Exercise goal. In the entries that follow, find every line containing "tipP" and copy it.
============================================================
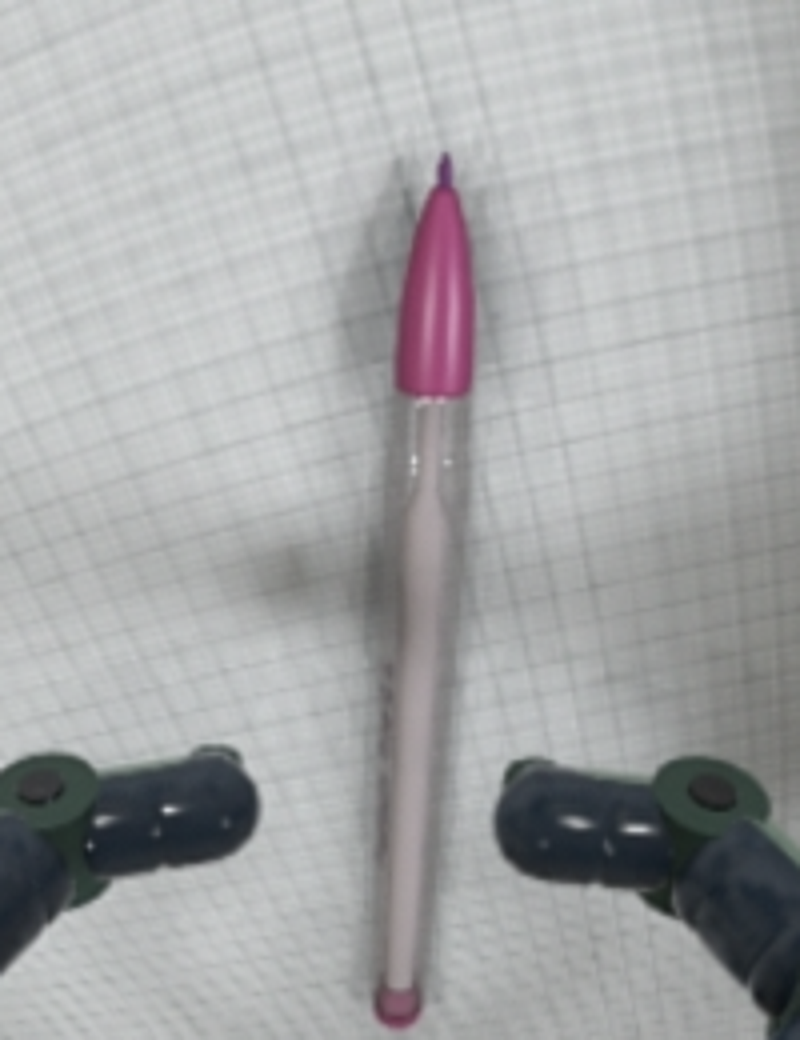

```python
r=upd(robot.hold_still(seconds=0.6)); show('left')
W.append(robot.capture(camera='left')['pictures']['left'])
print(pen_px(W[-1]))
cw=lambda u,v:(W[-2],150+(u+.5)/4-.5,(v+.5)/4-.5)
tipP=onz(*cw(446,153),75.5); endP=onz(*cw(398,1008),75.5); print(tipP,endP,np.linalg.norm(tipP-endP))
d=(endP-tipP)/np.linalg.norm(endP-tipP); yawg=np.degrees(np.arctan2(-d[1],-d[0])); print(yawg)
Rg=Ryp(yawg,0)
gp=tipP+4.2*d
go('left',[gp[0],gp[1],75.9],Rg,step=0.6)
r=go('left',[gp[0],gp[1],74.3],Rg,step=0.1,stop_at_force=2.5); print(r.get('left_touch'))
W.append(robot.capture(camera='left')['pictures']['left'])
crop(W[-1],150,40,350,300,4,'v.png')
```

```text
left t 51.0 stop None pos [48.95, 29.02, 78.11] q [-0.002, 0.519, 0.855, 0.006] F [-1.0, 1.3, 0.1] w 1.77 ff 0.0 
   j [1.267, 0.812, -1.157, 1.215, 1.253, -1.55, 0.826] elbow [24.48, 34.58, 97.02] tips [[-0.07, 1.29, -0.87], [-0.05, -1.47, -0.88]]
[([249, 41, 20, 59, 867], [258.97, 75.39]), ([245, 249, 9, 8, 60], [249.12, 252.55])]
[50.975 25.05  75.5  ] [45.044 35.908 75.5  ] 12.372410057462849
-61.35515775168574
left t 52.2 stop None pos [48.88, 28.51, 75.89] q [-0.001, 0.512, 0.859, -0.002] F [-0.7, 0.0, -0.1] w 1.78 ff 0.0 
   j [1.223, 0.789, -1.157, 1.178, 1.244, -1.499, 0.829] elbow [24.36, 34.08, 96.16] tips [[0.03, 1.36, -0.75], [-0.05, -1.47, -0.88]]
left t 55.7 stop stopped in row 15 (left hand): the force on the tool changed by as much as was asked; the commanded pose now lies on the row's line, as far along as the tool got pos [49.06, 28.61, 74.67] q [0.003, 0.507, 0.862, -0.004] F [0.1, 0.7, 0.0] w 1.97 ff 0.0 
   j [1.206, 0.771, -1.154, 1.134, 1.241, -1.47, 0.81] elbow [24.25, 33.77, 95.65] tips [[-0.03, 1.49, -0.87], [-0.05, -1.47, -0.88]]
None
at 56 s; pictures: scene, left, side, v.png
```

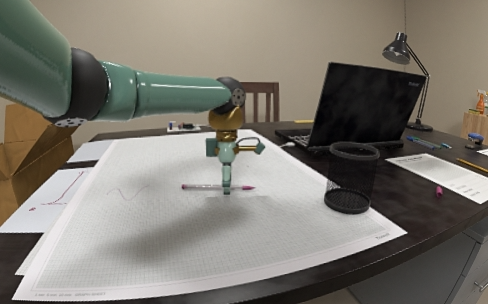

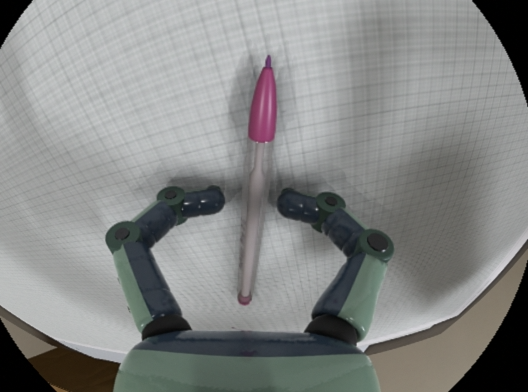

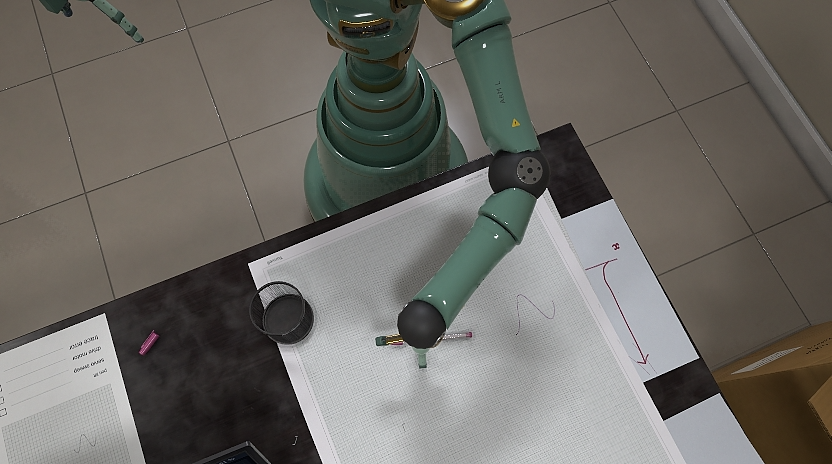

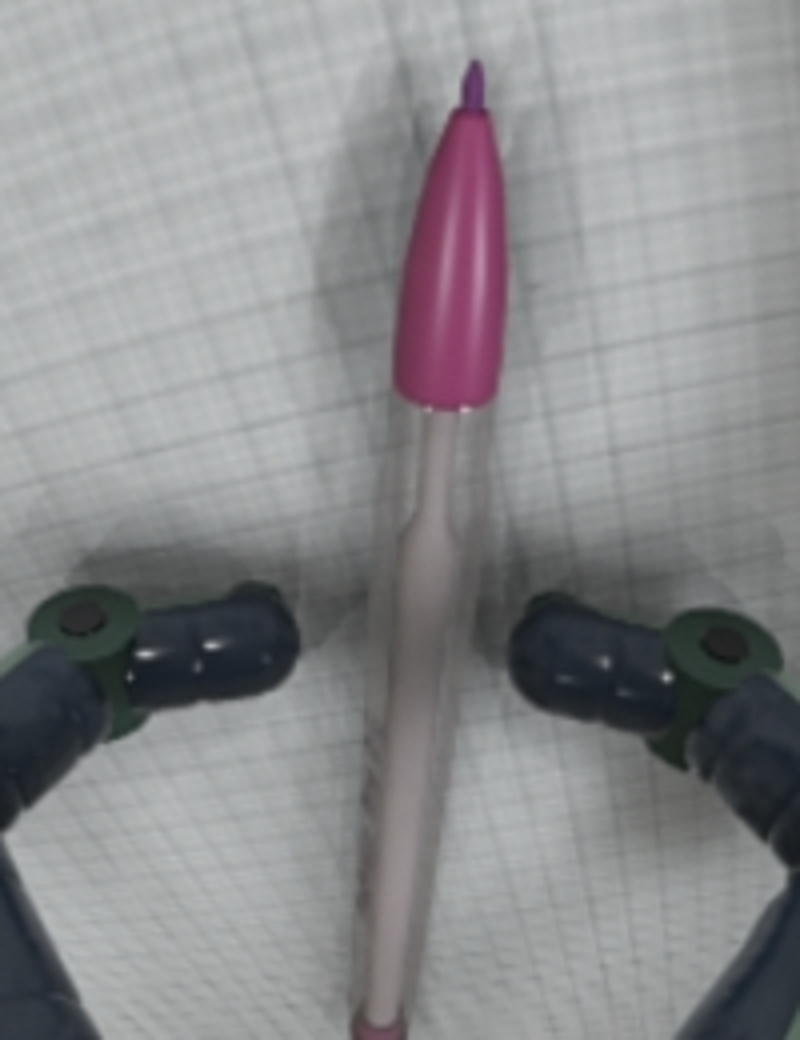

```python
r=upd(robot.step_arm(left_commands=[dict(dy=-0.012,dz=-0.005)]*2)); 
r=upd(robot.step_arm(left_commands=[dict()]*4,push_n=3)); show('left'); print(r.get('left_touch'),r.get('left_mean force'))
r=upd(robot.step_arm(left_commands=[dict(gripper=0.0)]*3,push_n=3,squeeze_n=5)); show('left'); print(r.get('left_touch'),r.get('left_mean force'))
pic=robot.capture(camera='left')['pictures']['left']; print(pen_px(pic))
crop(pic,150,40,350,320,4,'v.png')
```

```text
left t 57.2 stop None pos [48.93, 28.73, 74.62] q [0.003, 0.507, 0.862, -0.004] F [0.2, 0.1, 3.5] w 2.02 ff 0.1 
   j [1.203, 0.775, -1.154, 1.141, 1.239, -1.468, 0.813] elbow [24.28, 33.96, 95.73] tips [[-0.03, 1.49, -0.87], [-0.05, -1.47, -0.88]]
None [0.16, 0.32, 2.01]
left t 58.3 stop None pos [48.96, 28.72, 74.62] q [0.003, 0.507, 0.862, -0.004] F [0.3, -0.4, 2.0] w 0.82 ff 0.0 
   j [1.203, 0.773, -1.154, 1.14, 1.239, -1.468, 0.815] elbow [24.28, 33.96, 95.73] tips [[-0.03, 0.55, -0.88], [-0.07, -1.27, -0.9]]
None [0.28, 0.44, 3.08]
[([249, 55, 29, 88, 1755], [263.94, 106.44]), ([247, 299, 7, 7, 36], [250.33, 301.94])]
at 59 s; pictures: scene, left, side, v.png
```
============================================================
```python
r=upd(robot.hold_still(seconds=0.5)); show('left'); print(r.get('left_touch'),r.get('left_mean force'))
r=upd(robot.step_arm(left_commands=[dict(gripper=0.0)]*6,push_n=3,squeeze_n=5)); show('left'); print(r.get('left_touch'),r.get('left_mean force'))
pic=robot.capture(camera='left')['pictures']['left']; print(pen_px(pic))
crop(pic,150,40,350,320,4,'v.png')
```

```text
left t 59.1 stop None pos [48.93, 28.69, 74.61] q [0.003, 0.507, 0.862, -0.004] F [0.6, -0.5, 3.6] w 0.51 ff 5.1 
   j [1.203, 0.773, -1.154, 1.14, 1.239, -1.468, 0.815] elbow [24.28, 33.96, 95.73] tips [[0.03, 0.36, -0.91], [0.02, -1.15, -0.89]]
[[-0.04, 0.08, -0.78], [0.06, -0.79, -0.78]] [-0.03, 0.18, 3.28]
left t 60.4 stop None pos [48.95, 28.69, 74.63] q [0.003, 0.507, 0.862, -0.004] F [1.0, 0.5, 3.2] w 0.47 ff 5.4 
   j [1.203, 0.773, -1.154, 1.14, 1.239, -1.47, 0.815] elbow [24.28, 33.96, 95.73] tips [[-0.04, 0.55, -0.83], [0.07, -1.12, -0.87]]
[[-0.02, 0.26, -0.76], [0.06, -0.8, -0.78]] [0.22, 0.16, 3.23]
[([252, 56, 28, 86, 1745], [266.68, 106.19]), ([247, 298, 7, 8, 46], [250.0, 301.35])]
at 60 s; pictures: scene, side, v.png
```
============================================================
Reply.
tipP=onz(*cw(446,153),75.5); endP=onz(*cw(398,1008),75.5); print(tipP,endP,np.linalg.norm(tipP-endP))
d=(endP-tipP)/np.linalg.norm(endP-tipP); yawg=np.degrees(np.arctan2(-d[1],-d[0])); print(yawg)
gp=tipP+4.2*d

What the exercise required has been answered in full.